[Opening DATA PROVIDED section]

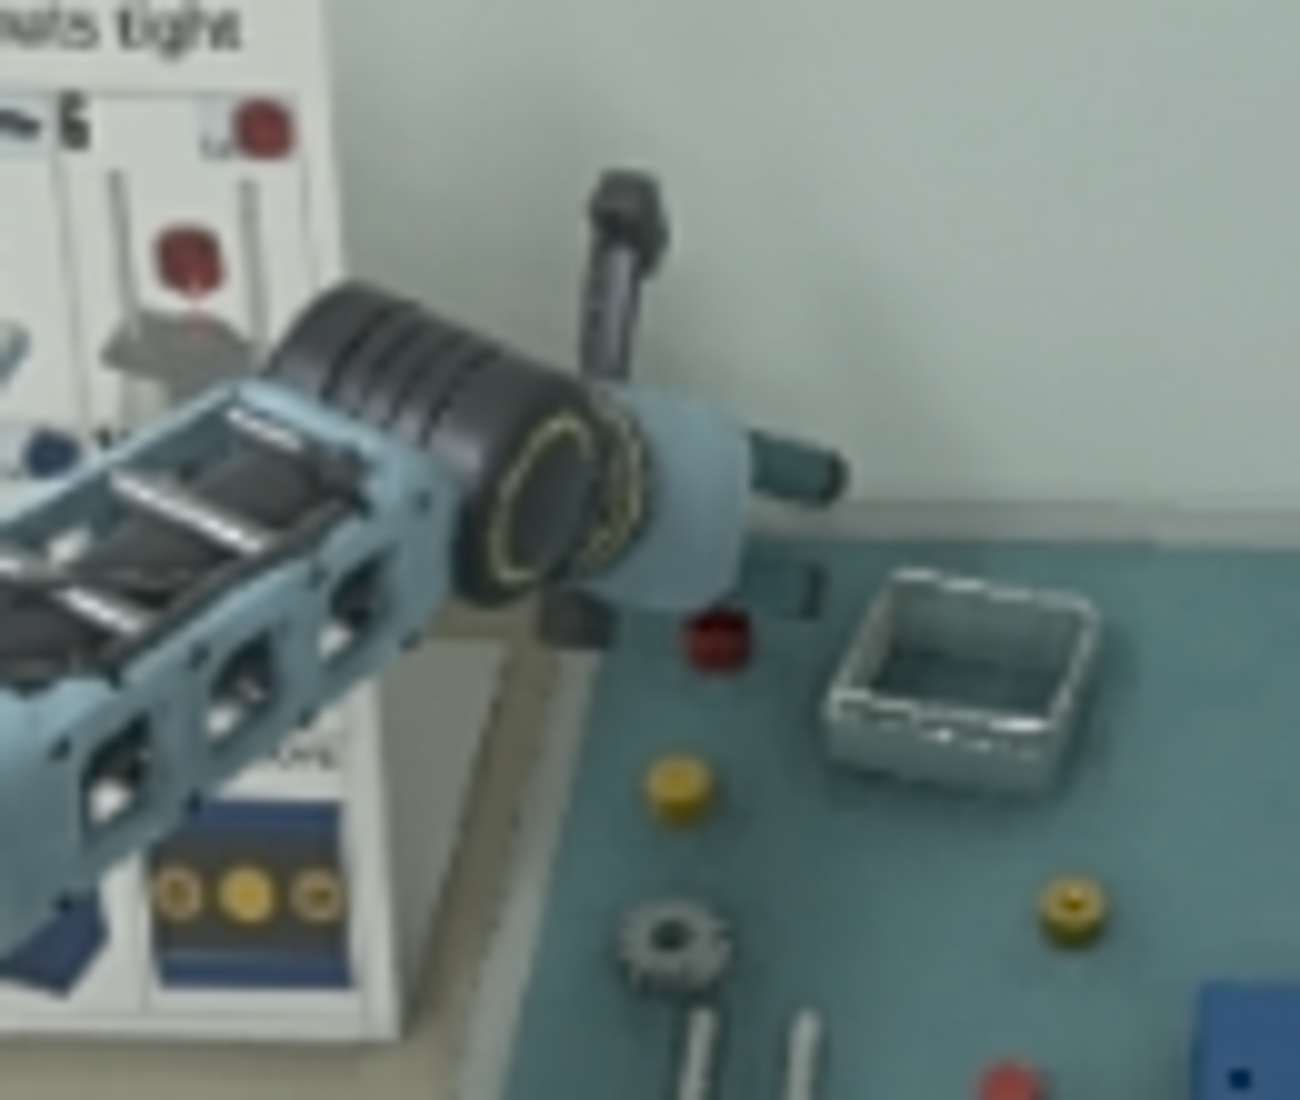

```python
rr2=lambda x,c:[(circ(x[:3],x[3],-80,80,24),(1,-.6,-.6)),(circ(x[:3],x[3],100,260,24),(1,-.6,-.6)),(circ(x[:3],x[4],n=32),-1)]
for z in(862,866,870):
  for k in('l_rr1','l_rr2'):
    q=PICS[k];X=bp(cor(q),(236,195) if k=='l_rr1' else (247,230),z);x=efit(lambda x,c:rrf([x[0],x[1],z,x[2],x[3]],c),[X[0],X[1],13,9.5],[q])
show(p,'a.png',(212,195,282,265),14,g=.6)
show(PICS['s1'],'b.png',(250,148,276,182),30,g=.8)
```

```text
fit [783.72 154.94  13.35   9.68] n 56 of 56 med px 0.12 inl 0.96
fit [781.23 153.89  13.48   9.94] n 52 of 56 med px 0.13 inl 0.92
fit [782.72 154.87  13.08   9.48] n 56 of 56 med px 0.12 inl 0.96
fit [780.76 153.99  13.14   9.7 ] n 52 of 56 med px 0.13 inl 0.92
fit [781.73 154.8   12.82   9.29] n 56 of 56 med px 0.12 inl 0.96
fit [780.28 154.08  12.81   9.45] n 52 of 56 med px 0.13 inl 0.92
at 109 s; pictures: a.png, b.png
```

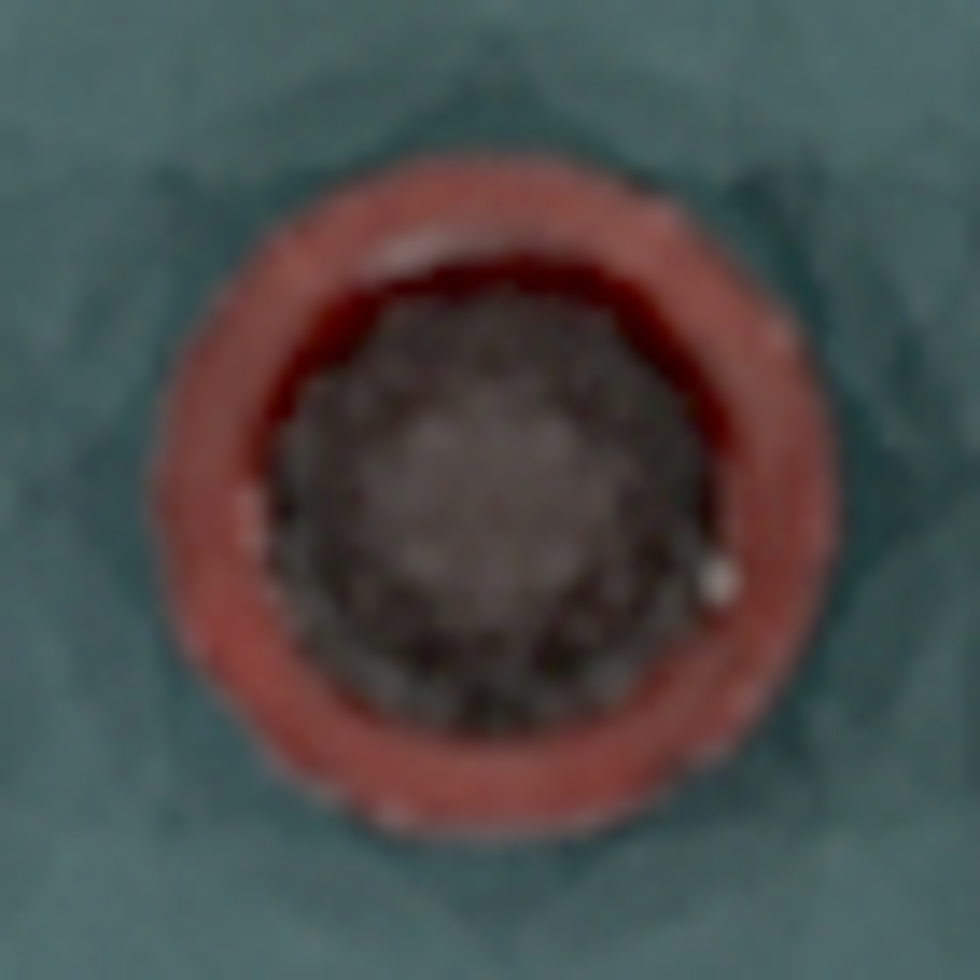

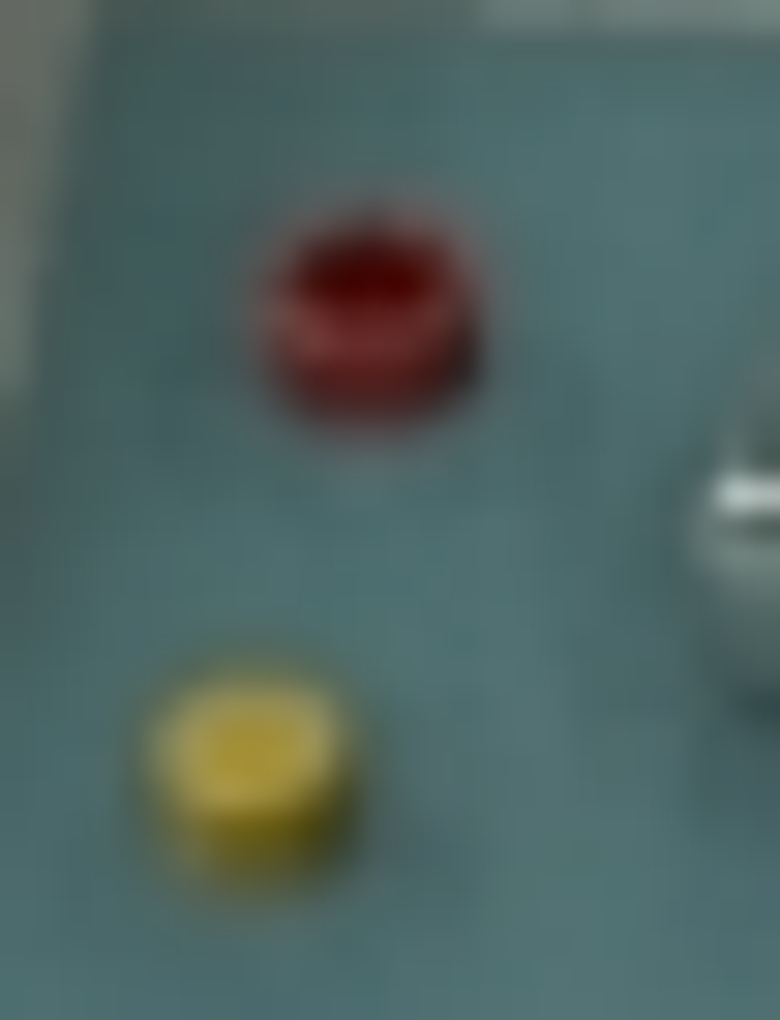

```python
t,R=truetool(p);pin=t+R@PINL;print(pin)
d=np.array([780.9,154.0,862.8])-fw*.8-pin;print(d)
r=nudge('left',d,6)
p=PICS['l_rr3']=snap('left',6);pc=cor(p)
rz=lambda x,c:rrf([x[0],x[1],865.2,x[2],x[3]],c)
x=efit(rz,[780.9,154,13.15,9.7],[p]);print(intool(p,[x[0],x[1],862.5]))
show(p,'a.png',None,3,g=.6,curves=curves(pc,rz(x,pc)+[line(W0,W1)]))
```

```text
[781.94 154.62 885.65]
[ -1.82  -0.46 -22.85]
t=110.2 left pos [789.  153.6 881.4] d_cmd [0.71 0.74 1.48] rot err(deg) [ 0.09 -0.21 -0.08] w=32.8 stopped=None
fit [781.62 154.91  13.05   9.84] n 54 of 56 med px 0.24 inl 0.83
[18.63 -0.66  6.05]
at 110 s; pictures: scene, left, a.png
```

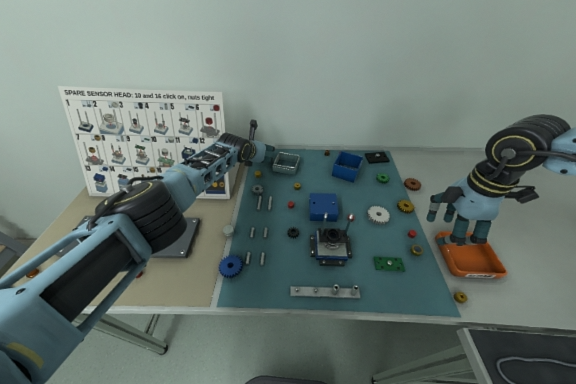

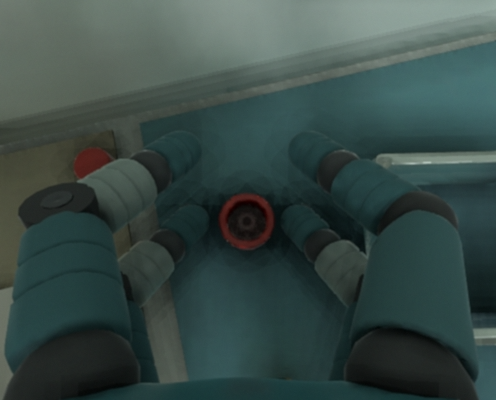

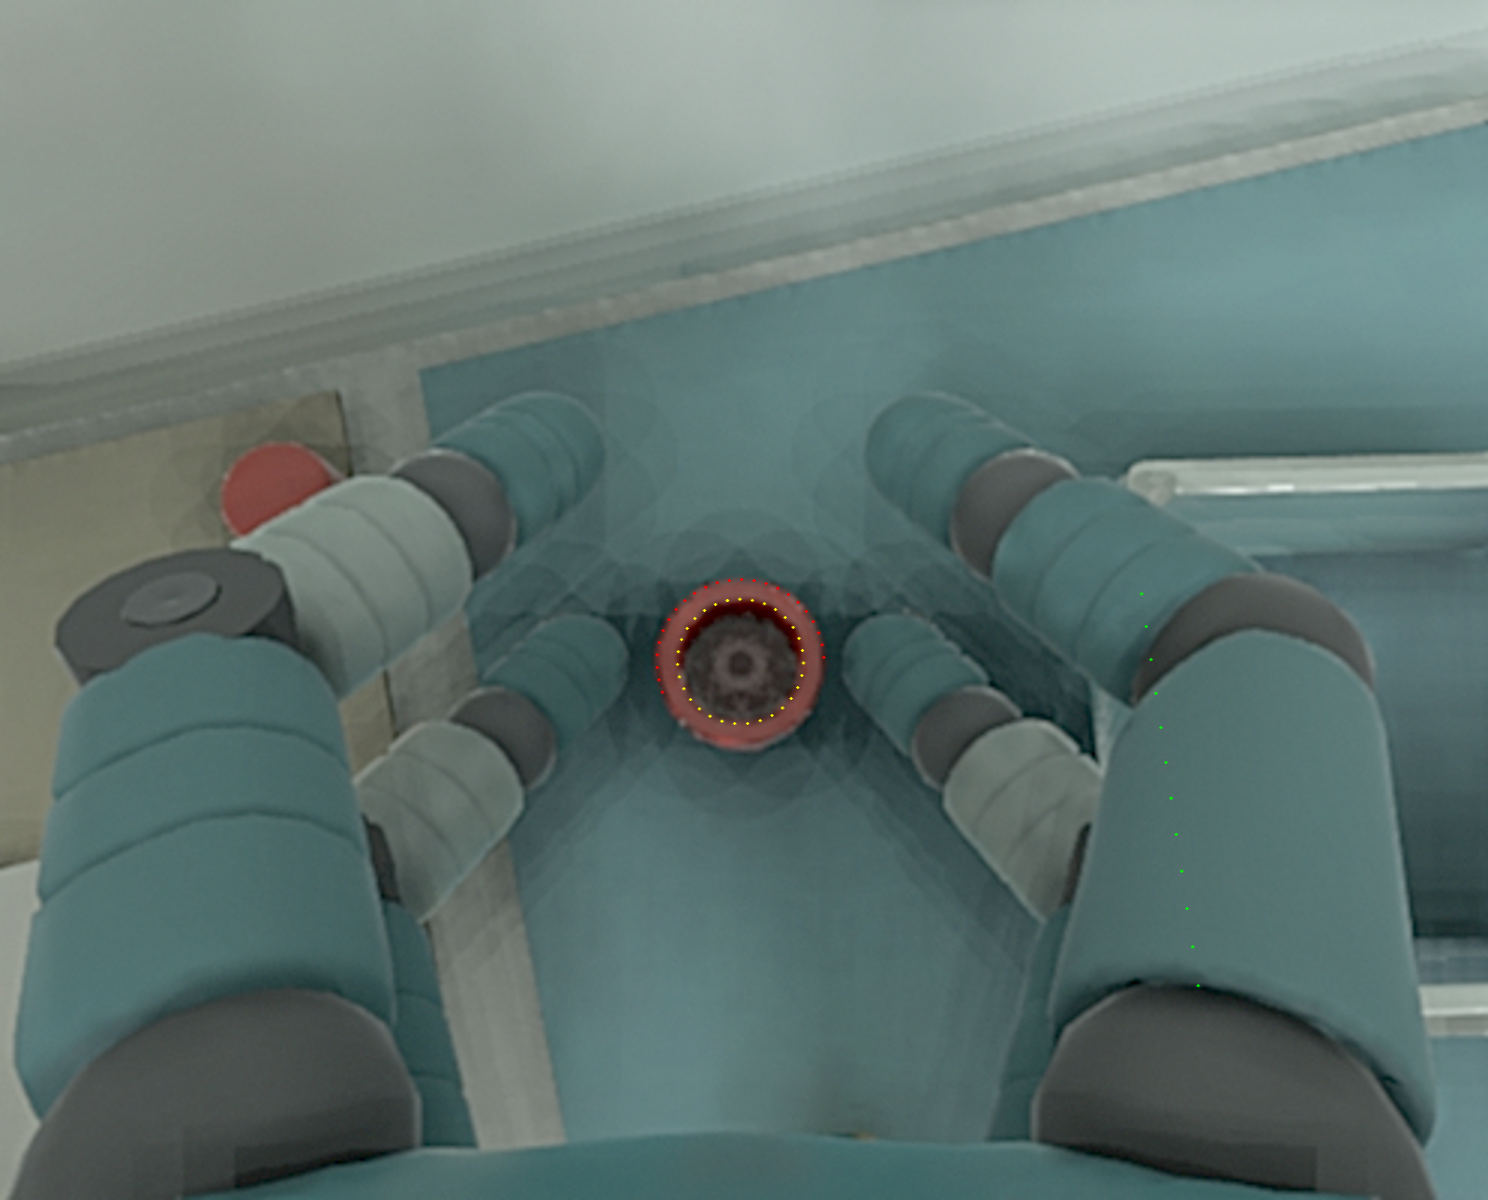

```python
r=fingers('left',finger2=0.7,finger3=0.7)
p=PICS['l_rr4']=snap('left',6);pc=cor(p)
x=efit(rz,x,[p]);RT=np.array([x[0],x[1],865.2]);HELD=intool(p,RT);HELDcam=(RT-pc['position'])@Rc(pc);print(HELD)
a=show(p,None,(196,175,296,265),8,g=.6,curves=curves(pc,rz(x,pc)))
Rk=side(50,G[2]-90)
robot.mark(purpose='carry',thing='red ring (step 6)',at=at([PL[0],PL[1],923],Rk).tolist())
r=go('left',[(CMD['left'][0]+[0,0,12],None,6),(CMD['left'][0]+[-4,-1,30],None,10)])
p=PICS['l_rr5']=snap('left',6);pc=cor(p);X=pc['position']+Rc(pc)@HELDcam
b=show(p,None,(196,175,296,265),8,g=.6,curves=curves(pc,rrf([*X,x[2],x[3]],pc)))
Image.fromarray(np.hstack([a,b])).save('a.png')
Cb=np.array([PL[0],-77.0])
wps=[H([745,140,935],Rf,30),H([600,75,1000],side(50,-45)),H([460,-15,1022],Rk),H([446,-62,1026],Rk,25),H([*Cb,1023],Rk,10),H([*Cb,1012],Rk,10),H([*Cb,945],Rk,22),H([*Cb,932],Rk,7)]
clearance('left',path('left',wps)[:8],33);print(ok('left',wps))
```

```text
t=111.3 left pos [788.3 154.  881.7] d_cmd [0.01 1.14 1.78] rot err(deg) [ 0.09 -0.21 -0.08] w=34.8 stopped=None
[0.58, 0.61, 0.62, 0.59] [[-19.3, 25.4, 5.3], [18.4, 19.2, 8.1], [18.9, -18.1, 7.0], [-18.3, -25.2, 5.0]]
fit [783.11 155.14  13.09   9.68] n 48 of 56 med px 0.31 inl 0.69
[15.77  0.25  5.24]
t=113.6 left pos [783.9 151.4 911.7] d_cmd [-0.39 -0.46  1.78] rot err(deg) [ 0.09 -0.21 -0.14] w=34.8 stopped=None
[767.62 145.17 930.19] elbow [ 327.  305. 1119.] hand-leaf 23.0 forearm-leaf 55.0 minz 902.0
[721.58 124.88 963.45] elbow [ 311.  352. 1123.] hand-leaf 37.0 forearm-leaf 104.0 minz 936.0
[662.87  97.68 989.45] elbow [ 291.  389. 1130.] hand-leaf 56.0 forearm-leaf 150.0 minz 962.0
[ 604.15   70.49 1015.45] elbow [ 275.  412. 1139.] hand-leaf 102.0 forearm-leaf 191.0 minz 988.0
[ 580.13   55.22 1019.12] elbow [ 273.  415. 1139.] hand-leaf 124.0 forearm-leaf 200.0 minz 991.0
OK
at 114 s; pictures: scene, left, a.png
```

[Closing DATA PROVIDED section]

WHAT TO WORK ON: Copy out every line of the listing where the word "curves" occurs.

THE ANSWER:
show(p,'a.png',None,3,g=.6,curves=curves(pc,rz(x,pc)+[line(W0,W1)]))
a=show(p,None,(196,175,296,265),8,g=.6,curves=curves(pc,rz(x,pc)))
b=show(p,None,(196,175,296,265),8,g=.6,curves=curves(pc,rrf([*X,x[2],x[3]],pc)))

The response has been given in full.